The recent world financial tsunami arouses unprecedented attention of financial institutions on credit risk. Especially for any credit-granting institution, such as commercial banks and certain retailers, the ability to discriminate good customers from bad ones is crucial to their profit (Yu, Wang & Lai, 2008). These institutions must balance risks as well as returns. A good credit risk assessment method can help them to grant loans to more creditable applicants, thus increase profits; it can also deny credit for the non-creditable applicants, so decrease losses. In recent years, credit scoring has been become one of the primary ways for credit-granting institutions to assess credit risk, improve cash flow, reduce possible risks and make managerial decisions (Huang, Chen & Wang, 2007).

The purpose of credit scoring is to classify the applicants into two types: applicants with good credit and applicants with bad credit. Applicants with good credit have great possibility to repay financial obligation; applicants with bad credit have high possibility of defaulting. For credit scoring, the accuracy is quite significant to financial institutions’ profitability. For example, the accuracy of credit scoring of applicants with bad credit increases only 1% may retrieve a great loss for the financial institutions (Hand & Henley, 1997).

Many credit scoring models have been developed by credit-granting institutions and researchers for the credit admission decision. Credit scoring was originally evaluated subjectively according to personal experiences, and later it was based on 5Cs: the character of the consumer, the capital, the collateral, the capacity and the economic conditions. But with the tremendous increase in the number of applicants, it is impossible to conduct the work manually. Two categories of automatic credit scoring techniques, i.e., traditional statistical techniques and Artificial Intelligence (AI) techniques, have been studied by prior researches (e.g., Huang, Chen, Hsu, Chen & Wu, 2004).

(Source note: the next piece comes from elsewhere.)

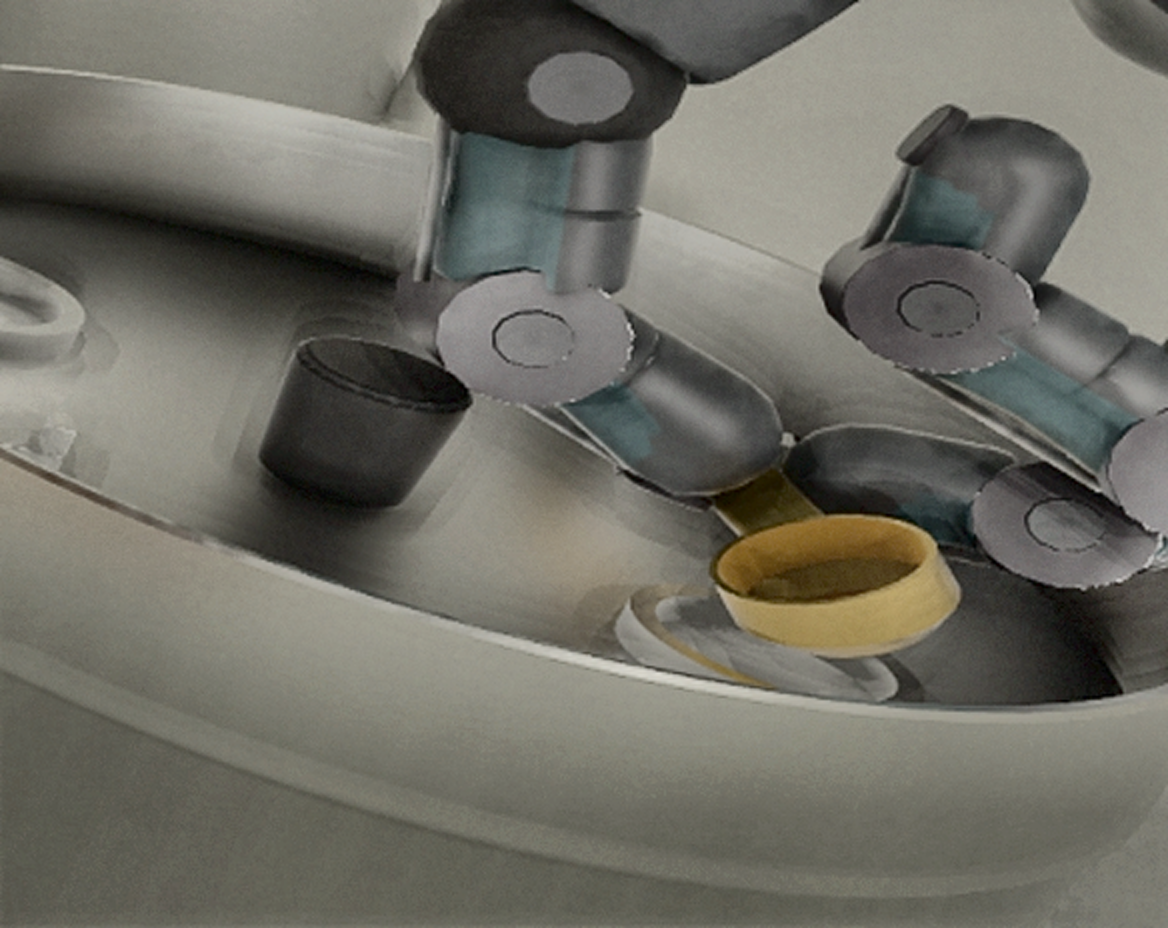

Some traditional statistical techniques have been widely applied to build the credit scoring models, such as Logistic Regression Analysis (LRA) (Thomas, 2000; West, 2000), Linear Discriminant Analysis (LDA) (Reichert, Cho & Wagner, 1983; Karels & Prakash, 1987), Multivariate Adaptive Regression Splines (MARS) (Friedman, 1991). Although these methods can be used to assess credit risk, the ability to discriminate good customers from bad ones is still not satisfactory (Yu, Wang & Lai, 2008).

In recent years, many studies have demonstrated that AI techniques such as Artificial Neural Networks (ANN) (Desai, Crook, & Overstreet, 1996; West, 2000), Case-Based Reasoning (CBR) (Buta, 1994; Shin & Han, 2001), and Support Vector Machine (SVM) (Baesens, Gestel, Viaene, Stepanova, Suykens & Vanthienen, 2003; Schebesch & Stecking, 2005; Huang, Chen & Wang, 2007) can be used as alternative methods for credit scoring. Some comprehensive introductions of the methods in credit scoring can be found in the three recent surveys (Rosenberg & Gleit, 1994; Thomas, 2000; Baesens, Gestel, Viaene, Stepanova, Suykens & Vanthienen, 2003; Zekic-Susac, Sarlija, & Bensic, 2004). In contrast with traditional statistical techniques, AI techniques do not assume certain data distributions. These techniques automatically extract knowledge from training samples. According to previous studies, AI techniques are superior to traditional statistical techniques in dealing with credit scoring problems, especially for nonlinear pattern classification (Huang, Chen, Hsu, Chen & Wu, 2004).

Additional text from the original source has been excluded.